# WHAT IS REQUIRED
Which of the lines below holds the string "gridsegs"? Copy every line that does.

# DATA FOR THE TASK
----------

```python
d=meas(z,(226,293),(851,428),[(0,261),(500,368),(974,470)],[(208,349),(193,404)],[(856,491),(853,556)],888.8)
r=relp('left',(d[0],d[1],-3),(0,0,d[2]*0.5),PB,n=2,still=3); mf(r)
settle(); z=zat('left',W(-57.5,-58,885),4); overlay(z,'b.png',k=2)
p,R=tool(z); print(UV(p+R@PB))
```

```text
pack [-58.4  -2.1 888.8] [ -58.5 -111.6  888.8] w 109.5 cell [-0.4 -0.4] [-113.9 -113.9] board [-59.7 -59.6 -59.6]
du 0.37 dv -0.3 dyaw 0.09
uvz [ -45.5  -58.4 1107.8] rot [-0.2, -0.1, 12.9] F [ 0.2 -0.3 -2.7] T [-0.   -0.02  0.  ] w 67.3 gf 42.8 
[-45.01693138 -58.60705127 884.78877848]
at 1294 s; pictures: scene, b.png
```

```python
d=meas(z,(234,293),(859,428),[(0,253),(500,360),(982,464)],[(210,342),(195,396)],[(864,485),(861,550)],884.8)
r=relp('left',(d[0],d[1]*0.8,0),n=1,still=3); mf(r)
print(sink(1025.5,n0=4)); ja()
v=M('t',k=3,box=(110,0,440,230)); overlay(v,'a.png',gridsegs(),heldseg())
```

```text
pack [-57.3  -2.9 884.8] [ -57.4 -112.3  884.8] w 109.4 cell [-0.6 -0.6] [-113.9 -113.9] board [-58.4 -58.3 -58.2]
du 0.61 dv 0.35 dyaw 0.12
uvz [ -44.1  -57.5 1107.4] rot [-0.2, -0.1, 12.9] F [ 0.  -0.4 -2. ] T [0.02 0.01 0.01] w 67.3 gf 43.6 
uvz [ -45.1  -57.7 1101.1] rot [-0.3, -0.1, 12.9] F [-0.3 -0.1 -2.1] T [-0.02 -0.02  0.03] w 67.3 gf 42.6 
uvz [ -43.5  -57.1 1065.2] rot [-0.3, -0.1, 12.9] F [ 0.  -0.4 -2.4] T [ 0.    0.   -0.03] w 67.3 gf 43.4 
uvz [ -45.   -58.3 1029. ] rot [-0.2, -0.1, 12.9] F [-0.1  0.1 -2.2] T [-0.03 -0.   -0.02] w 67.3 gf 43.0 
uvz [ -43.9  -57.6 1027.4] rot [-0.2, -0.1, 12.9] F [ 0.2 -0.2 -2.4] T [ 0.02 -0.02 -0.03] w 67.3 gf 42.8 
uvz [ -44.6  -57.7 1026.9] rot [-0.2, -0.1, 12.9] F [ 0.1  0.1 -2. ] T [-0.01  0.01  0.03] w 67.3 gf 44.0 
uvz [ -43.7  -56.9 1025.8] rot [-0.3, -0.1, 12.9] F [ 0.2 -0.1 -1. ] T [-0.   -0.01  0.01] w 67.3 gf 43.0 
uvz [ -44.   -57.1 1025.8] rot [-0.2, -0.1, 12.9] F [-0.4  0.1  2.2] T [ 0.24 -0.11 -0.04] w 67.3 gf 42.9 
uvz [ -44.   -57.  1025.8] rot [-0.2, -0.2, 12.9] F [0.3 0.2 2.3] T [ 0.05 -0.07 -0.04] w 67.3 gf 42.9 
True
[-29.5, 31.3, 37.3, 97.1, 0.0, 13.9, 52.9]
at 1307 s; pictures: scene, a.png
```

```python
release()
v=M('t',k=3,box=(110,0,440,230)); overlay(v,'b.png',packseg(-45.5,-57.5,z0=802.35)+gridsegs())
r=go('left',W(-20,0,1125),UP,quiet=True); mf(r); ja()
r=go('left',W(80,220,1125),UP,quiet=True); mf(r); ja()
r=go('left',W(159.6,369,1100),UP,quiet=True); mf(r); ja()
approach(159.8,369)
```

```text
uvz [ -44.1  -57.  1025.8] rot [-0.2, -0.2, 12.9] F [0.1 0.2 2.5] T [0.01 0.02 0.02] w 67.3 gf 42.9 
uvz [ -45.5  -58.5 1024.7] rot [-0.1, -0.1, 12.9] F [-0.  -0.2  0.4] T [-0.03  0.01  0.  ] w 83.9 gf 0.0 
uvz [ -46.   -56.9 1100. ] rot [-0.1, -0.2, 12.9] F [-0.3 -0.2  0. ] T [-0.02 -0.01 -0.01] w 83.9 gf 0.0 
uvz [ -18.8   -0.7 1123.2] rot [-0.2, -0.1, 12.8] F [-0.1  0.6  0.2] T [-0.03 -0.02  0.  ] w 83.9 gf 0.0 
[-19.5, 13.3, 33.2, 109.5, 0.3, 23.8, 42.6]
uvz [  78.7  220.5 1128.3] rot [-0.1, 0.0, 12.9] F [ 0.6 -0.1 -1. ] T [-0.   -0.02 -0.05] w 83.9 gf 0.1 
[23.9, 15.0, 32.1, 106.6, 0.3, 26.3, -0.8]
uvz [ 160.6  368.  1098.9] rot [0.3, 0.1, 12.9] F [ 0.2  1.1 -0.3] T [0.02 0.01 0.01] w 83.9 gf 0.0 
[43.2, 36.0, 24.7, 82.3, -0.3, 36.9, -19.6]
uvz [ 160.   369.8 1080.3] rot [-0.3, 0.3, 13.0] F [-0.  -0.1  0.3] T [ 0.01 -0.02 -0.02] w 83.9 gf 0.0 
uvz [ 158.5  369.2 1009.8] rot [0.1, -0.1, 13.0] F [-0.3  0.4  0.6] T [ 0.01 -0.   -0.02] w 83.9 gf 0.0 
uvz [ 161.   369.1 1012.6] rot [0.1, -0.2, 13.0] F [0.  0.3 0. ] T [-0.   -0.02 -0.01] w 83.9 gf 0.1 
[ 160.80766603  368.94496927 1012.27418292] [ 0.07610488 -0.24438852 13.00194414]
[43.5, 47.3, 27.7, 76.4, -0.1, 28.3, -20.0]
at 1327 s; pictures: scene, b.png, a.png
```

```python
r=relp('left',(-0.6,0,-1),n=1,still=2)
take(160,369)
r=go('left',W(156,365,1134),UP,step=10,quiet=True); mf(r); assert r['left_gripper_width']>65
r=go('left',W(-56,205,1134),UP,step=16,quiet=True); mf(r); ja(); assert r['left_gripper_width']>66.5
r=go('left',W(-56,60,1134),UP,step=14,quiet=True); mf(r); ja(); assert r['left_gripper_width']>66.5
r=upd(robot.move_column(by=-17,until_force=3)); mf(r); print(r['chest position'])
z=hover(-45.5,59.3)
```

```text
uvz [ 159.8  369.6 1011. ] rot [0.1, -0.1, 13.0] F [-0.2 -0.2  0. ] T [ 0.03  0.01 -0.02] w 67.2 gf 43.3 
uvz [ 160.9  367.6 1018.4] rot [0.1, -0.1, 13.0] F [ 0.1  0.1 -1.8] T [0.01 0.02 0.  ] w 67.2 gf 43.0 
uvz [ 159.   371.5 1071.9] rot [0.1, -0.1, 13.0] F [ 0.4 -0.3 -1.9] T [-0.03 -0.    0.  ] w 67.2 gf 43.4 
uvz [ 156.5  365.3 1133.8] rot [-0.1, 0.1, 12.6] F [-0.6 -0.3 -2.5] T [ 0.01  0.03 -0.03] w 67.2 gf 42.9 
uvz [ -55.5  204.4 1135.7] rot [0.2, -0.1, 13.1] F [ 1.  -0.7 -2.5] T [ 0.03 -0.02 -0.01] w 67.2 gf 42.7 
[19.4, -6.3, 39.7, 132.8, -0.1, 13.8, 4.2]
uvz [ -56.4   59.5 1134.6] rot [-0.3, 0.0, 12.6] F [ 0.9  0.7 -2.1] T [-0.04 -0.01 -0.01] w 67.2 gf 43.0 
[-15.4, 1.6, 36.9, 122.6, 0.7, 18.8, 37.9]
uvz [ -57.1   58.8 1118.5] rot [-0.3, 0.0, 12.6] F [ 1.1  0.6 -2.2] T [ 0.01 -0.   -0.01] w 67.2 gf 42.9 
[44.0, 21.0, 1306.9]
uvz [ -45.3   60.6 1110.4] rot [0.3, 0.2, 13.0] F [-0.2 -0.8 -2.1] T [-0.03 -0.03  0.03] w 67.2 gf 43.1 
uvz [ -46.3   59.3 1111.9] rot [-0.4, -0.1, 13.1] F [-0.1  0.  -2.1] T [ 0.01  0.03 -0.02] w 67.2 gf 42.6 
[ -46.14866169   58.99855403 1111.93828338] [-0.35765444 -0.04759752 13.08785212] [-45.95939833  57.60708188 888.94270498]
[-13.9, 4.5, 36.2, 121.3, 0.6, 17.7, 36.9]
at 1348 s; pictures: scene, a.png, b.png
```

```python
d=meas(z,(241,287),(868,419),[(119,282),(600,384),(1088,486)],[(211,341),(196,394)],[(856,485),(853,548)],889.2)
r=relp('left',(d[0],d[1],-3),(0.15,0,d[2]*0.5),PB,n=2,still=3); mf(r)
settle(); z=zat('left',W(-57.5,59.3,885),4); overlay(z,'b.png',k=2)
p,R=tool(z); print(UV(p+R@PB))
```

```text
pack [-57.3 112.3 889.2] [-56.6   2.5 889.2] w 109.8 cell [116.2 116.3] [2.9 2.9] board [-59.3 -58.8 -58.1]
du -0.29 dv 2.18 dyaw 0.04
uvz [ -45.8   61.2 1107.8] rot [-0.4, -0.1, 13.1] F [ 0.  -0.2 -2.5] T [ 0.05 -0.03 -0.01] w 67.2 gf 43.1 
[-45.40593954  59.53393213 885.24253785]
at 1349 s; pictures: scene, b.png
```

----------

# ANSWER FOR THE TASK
v=M('t',k=3,box=(110,0,440,230)); overlay(v,'a.png',gridsegs(),heldseg())
v=M('t',k=3,box=(110,0,440,230)); overlay(v,'b.png',packseg(-45.5,-57.5,z0=802.35)+gridsegs())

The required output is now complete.